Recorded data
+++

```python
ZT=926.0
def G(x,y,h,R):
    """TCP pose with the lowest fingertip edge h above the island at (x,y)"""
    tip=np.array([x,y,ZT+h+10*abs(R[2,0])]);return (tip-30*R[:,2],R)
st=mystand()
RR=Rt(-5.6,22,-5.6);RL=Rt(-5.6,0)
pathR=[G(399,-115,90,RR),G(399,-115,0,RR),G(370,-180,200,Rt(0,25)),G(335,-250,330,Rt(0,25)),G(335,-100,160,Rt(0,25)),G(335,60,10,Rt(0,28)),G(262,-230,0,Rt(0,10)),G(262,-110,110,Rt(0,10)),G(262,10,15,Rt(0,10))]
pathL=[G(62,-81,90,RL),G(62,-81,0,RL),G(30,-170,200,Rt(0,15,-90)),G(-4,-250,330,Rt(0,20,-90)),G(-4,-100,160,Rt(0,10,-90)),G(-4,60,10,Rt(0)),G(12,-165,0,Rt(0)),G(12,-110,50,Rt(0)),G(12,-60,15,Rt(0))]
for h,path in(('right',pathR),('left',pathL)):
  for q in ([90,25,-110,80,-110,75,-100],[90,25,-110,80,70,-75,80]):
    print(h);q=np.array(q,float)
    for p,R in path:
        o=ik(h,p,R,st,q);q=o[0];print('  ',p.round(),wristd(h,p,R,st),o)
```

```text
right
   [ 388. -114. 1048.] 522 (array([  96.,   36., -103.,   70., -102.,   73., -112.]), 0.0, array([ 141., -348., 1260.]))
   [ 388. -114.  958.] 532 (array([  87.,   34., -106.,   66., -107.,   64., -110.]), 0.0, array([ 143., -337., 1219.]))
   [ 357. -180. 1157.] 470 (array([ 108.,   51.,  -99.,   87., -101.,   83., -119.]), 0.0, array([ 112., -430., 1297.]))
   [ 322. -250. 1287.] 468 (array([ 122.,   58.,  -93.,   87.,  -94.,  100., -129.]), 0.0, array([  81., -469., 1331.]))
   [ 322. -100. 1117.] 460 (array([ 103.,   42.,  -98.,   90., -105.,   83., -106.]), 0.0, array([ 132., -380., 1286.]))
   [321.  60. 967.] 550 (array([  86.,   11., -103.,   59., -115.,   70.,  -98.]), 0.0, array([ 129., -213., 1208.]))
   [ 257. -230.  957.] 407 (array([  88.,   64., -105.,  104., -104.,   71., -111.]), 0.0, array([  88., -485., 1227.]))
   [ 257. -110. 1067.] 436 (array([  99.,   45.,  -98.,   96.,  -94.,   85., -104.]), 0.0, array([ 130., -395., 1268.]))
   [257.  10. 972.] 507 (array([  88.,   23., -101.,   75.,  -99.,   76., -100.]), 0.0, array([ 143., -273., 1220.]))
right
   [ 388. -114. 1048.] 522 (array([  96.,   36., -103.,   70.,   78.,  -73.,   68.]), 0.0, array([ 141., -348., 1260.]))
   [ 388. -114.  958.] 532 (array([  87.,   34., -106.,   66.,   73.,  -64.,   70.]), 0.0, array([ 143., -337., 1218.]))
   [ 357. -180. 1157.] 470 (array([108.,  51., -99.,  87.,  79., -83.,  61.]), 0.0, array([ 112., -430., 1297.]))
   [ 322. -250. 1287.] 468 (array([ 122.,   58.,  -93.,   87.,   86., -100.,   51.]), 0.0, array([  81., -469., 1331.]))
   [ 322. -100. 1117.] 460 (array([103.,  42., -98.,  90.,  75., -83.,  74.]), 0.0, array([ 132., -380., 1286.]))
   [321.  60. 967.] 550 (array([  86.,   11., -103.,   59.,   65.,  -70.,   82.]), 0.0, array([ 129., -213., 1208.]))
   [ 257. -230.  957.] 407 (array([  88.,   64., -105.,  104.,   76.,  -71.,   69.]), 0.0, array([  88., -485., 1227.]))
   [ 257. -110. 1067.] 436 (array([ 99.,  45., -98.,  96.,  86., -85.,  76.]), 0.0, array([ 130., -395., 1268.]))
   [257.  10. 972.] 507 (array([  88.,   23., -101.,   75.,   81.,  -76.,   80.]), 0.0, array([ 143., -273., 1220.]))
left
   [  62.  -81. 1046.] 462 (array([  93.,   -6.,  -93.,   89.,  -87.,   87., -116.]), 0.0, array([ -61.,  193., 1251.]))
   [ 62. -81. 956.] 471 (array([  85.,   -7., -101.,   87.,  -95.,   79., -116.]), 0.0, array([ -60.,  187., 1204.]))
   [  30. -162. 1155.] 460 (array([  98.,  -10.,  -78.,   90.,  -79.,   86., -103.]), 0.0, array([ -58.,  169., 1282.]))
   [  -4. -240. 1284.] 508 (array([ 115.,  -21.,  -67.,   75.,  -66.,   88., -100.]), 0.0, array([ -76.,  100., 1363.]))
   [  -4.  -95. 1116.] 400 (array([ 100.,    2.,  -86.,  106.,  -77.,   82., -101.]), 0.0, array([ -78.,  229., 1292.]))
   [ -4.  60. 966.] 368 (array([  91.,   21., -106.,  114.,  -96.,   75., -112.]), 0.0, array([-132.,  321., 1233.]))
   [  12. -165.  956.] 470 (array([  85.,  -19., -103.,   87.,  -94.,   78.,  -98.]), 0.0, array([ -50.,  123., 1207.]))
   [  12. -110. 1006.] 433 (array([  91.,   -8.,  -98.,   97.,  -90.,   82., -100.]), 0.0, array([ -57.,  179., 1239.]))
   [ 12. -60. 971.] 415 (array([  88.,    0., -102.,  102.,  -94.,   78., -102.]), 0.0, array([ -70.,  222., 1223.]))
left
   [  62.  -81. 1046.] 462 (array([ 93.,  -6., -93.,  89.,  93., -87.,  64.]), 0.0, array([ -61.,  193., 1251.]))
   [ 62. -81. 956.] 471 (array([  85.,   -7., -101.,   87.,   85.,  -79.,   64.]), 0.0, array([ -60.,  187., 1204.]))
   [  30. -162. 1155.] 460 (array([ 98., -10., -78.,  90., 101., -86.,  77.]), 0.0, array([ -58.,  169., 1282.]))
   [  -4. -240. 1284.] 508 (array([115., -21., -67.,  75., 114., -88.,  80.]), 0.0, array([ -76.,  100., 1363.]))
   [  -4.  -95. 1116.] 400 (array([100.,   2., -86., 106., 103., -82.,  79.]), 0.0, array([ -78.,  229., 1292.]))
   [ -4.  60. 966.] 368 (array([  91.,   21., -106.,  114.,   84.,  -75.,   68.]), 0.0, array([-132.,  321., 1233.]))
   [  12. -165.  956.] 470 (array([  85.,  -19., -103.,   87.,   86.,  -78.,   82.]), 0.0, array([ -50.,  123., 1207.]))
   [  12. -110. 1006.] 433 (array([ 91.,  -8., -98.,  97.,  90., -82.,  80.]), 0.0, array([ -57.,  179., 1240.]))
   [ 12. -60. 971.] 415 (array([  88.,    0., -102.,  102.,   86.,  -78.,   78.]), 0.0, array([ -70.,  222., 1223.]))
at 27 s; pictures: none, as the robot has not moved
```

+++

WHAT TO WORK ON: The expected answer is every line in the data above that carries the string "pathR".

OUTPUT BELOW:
pathR=[G(399,-115,90,RR),G(399,-115,0,RR),G(370,-180,200,Rt(0,25)),G(335,-250,330,Rt(0,25)),G(335,-100,160,Rt(0,25)),G(335,60,10,Rt(0,28)),G(262,-230,0,Rt(0,10)),G(262,-110,110,Rt(0,10)),G(262,10,15,Rt(0,10))]
for h,path in(('right',pathR),('left',pathL)):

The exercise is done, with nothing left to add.